# What is a solution to the differential equation y' + y + e^(x) x^(4) = 0?

Jul 11, 2016

$y = - \frac{1}{4} {e}^{x} \left(2 {x}^{4} - 4 {x}^{3} + 6 {x}^{2} - 6 x + 3\right) + C {e}^{- x}$

#### Explanation:

quick re-write, this is not separable so we put it in form for Integrating Factor (I.F.)

$y ' + y = - {e}^{x} {x}^{4}$

I.F. is $\exp \left(\int \mathrm{dx}\right) = {e}^{x}$

${e}^{x} y ' + {e}^{x} y = - {e}^{2 x} {x}^{4}$

$\left({e}^{x} y\right) ' = - {e}^{2 x} {x}^{4}$

${e}^{x} y = - \int \setminus {e}^{2 x} {x}^{4} \setminus \mathrm{dx} q \quad \star$

$\int \setminus {e}^{2 x} {x}^{4} \setminus \mathrm{dx}$ requires 4 rounds of IBP, basically reducing that ${x}^{4}$ term down, meaning

$\int \setminus {e}^{2 x} {x}^{4} \setminus \mathrm{dx} = \frac{1}{4} {e}^{2 x} \left(2 {x}^{4} - 4 {x}^{3} + 6 {x}^{2} - 6 x + 3\right) + C$

so $\star$ becomes

${e}^{x} y = - \frac{1}{4} {e}^{2 x} \left(2 {x}^{4} - 4 {x}^{3} + 6 {x}^{2} - 6 x + 3\right) + C$

$y = - \frac{1}{4} {e}^{x} \left(2 {x}^{4} - 4 {x}^{3} + 6 {x}^{2} - 6 x + 3\right) + C {e}^{- x}$

Jul 11, 2016

$y = {e}^{x} / 4 \left(- 3 + 6 x - 6 {x}^{2} + 4 {x}^{3} - 2 {x}^{4} + {C}_{0}\right)$

#### Explanation:

The differential equation is linear non-homogeneus.
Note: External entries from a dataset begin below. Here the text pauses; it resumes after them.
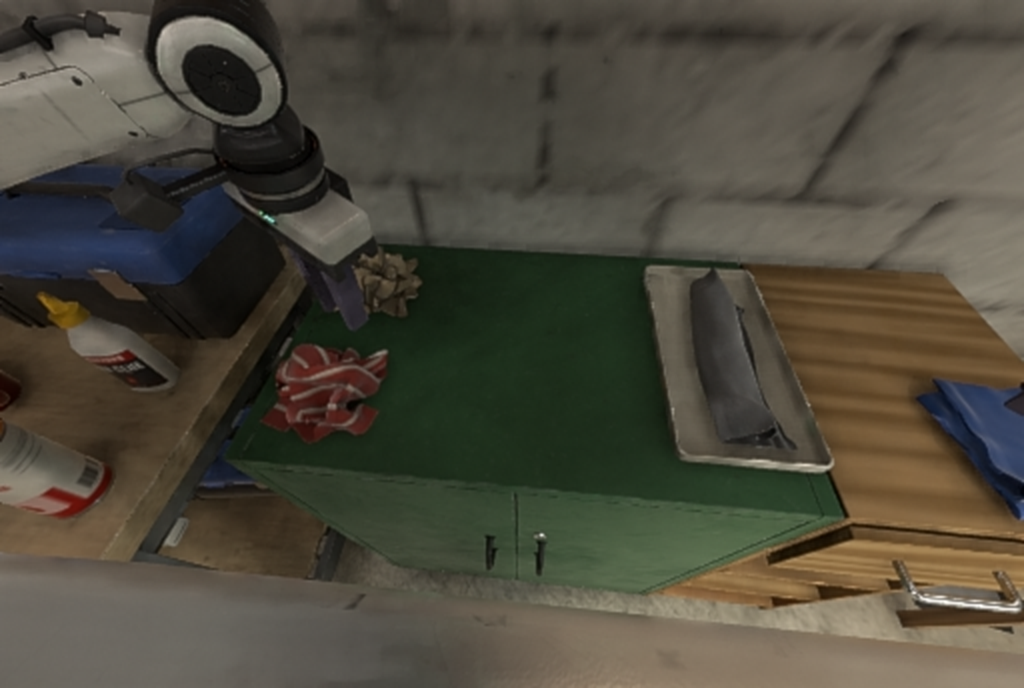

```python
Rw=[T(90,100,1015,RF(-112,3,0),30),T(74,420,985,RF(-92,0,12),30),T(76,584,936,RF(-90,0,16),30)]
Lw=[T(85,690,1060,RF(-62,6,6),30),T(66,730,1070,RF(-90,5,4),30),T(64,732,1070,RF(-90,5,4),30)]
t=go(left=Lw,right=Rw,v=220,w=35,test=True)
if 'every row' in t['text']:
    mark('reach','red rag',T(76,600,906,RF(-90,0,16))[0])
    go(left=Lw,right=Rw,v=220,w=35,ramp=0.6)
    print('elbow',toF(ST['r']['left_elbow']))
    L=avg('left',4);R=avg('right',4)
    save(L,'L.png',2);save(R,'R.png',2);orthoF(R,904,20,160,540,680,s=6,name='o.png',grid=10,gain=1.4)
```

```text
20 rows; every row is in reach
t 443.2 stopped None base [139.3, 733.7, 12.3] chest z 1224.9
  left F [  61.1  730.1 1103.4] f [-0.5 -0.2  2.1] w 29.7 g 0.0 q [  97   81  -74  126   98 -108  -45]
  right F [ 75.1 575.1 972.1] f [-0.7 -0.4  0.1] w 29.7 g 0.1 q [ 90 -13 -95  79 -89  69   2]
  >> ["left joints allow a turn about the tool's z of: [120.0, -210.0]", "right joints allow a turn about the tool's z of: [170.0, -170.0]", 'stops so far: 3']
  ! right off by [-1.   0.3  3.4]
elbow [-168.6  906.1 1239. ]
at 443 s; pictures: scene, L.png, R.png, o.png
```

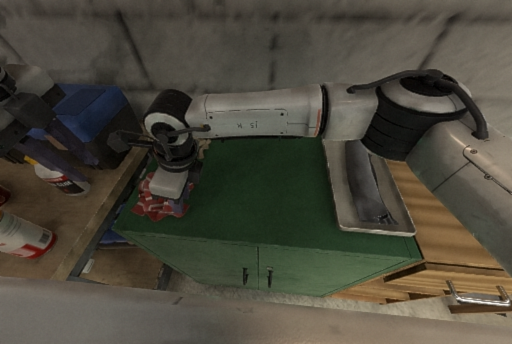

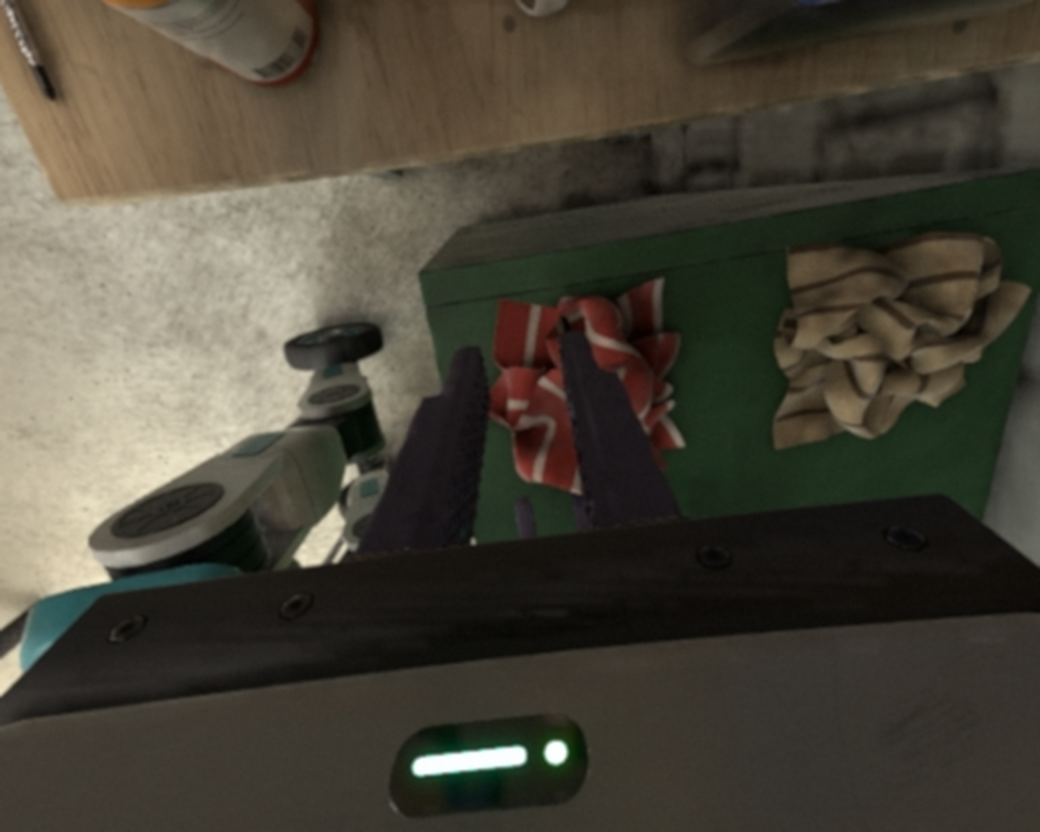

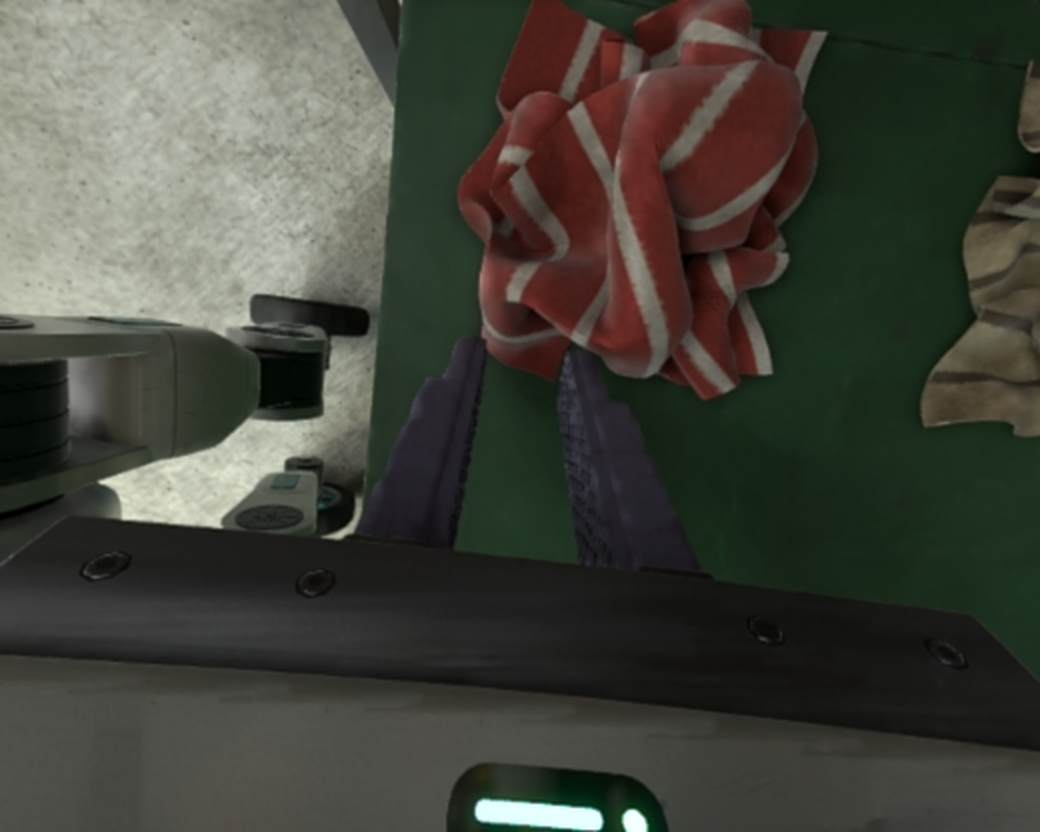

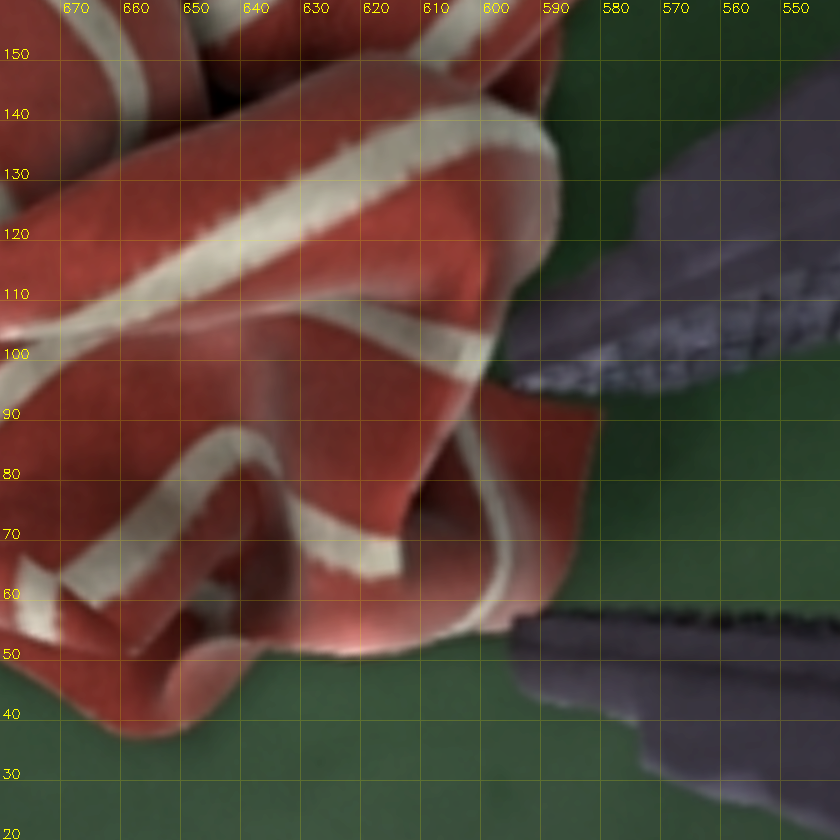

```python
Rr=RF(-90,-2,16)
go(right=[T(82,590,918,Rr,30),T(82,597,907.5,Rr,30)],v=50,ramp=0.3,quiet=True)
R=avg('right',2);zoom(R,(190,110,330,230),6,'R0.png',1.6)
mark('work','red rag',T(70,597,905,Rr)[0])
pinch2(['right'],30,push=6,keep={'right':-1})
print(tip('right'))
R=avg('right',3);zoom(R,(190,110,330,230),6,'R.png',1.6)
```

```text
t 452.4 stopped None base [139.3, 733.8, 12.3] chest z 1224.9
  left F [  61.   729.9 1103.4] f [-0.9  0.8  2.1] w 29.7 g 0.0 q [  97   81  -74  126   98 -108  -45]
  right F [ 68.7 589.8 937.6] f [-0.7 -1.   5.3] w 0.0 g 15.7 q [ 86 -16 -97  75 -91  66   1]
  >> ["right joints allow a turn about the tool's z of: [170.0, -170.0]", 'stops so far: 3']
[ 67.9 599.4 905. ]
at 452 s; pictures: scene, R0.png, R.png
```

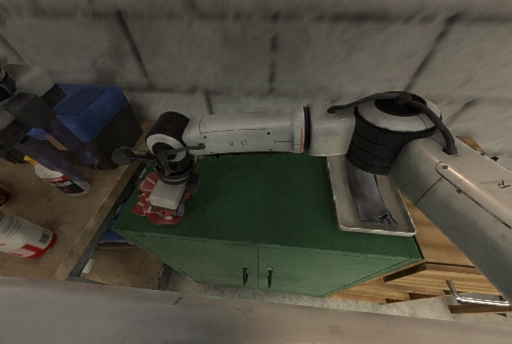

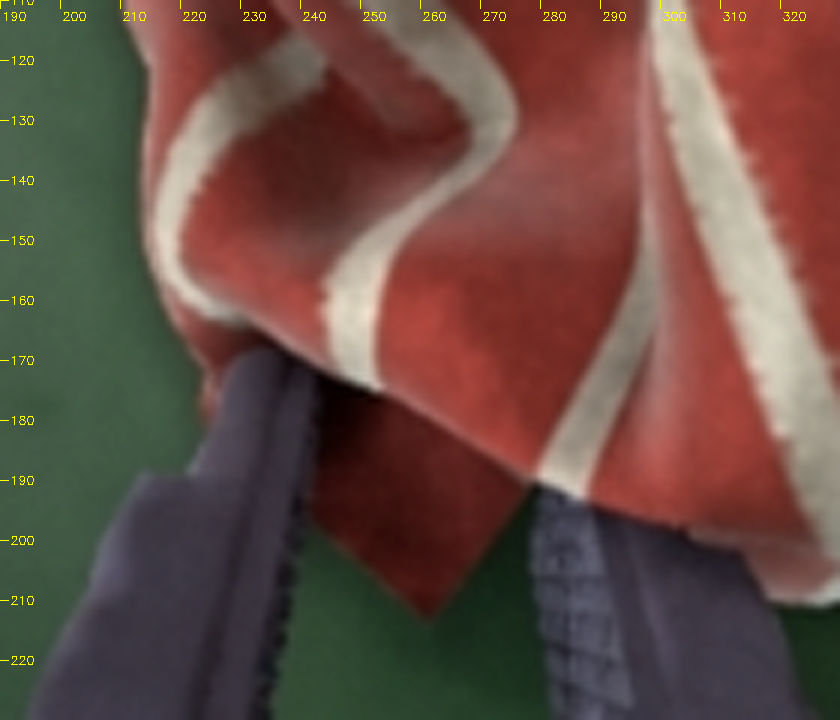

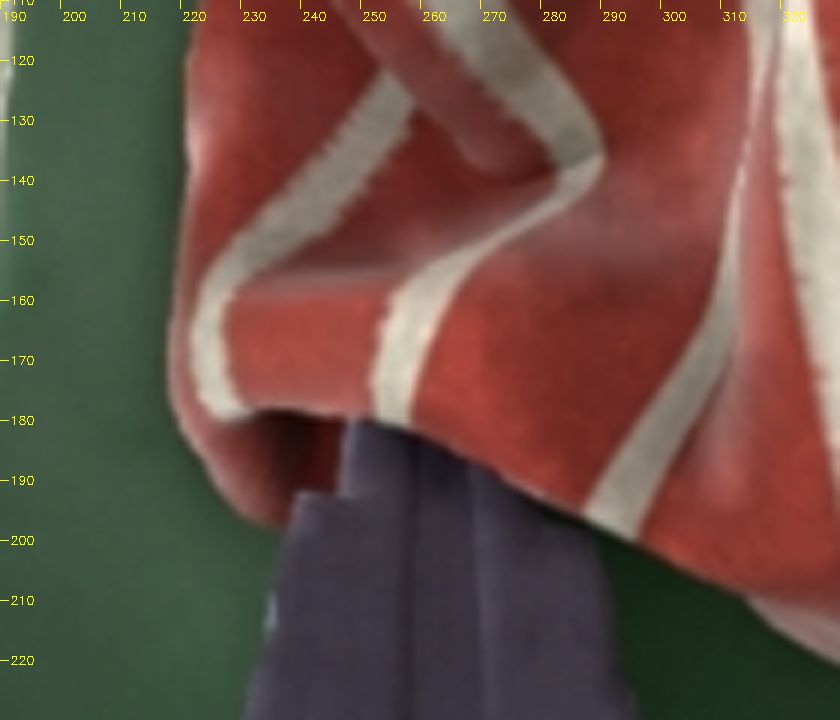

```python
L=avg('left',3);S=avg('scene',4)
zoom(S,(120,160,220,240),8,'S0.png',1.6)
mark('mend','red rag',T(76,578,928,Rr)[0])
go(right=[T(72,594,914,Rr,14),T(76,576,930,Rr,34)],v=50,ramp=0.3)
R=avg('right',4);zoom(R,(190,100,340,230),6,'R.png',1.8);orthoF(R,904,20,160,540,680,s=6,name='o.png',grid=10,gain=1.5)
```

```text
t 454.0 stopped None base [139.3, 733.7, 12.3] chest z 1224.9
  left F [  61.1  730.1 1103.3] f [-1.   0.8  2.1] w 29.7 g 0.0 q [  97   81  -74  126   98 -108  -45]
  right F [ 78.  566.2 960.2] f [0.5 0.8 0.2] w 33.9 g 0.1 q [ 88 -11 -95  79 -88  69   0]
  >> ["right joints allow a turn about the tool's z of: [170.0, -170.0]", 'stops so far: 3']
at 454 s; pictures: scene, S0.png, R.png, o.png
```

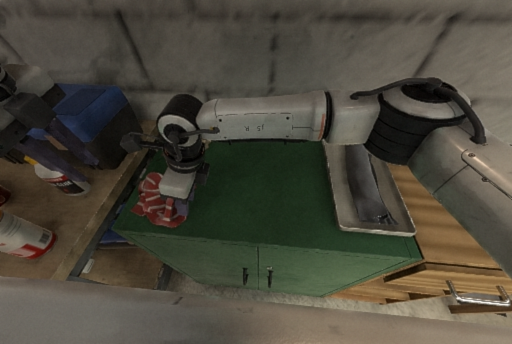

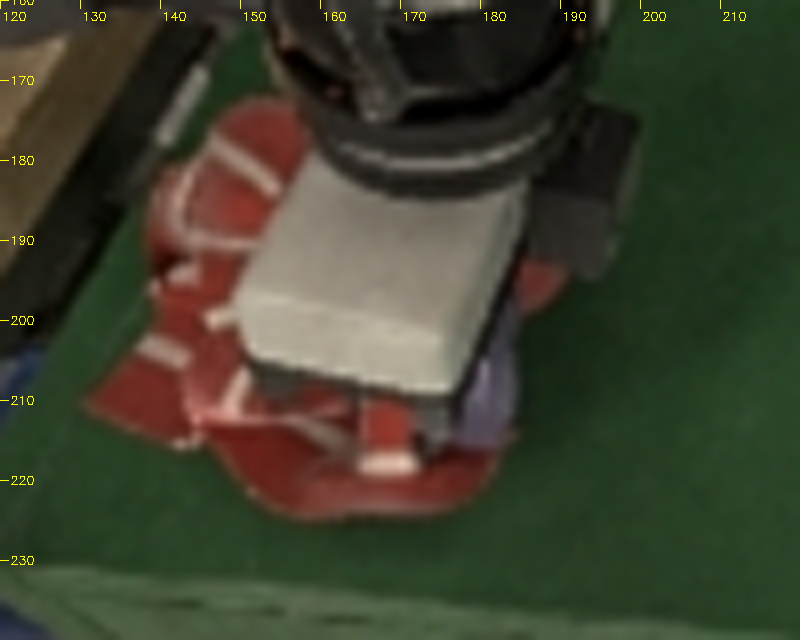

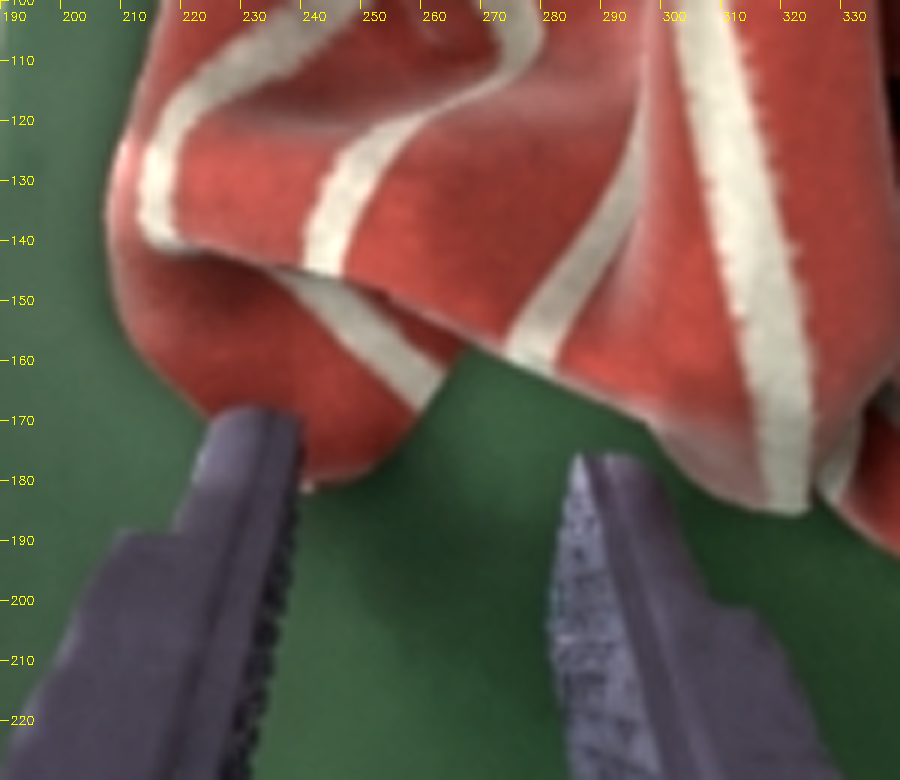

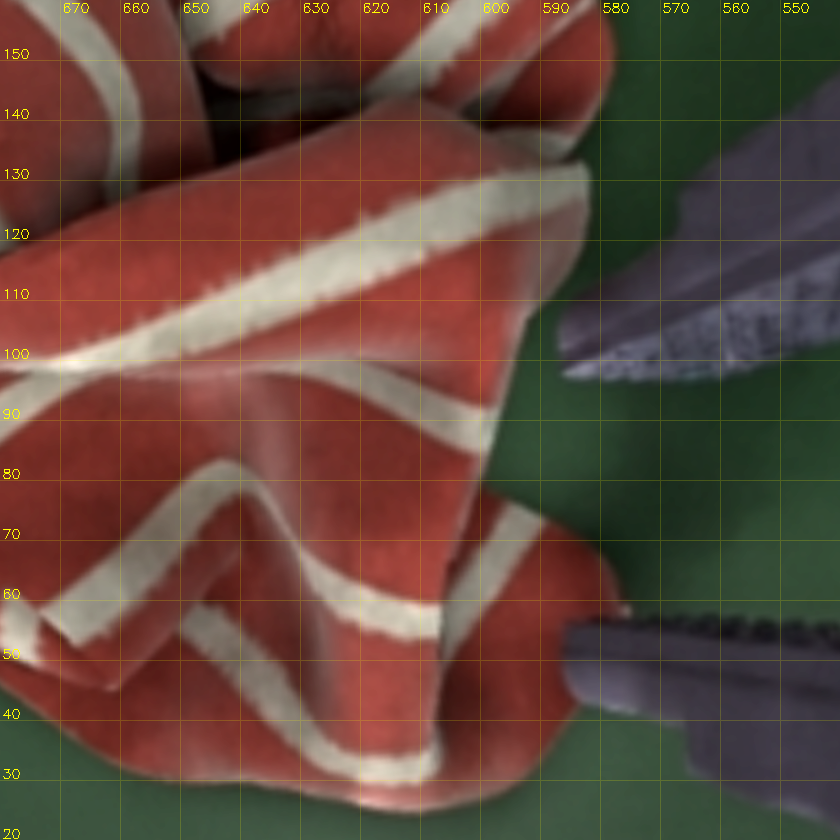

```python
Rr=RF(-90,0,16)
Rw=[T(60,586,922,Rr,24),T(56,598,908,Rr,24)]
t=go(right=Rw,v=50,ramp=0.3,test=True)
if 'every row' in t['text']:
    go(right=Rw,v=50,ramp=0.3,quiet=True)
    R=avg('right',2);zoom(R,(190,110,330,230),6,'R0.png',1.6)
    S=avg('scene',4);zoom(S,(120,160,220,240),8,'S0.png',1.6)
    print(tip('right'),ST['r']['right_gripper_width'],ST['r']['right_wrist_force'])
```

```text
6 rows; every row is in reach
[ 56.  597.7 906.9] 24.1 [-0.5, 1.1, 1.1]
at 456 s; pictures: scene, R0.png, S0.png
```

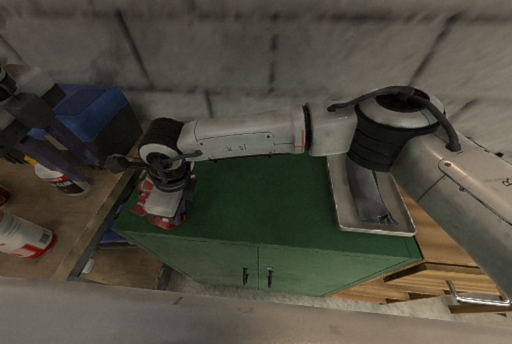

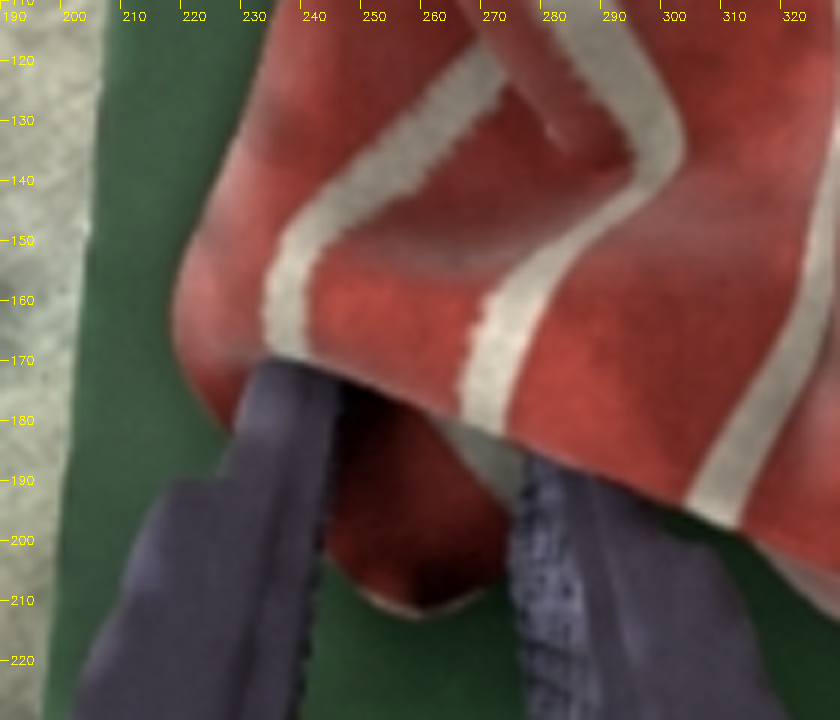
We propose a solution with structure

$y = {e}^{x} p \left(x\right)$

with $p \left(x\right) = {\sum}_{k = 0}^{n} {a}_{k} {x}^{k}$ a polynomial, and substituting into the equation, we have

${e}^{x} p \left(x\right) + {e}^{x} p ' \left(x\right) + {e}^{x} p \left(x\right) + {e}^{x} {x}^{4} = 0$

but ${e}^{x} \ne 0$ so

$2 p \left(x\right) + p ' \left(x\right) + {x}^{4} = 0$

or

$2 {\sum}_{k = 0}^{n} {a}_{k} {x}^{k} + {\sum}_{k = 0}^{n} k {a}_{k} {x}^{k - 1} + {x}^{4} = 0$

Choosing $n = 4$ and equating same power coefficients

{(2 a_0 + a_1=0), (2 a_1+ 2 a_2=0), (2 a_2 + 3 a_3=0), (2 a_3 + 4 a_4=0), ( 1 + 2 a_4=0) :}

solving we have

$\left\{{a}_{0} = - \frac{3}{4} , {a}_{1} = \frac{3}{2} , {a}_{2} = - \frac{3}{2} , {a}_{3} = 1 , {a}_{4} = - \frac{1}{2}\right\}$

so the solution is

$y = {e}^{x} / 4 \left(- 3 + 6 x - 6 {x}^{2} + 4 {x}^{3} - 2 {x}^{4} + {C}_{0}\right)$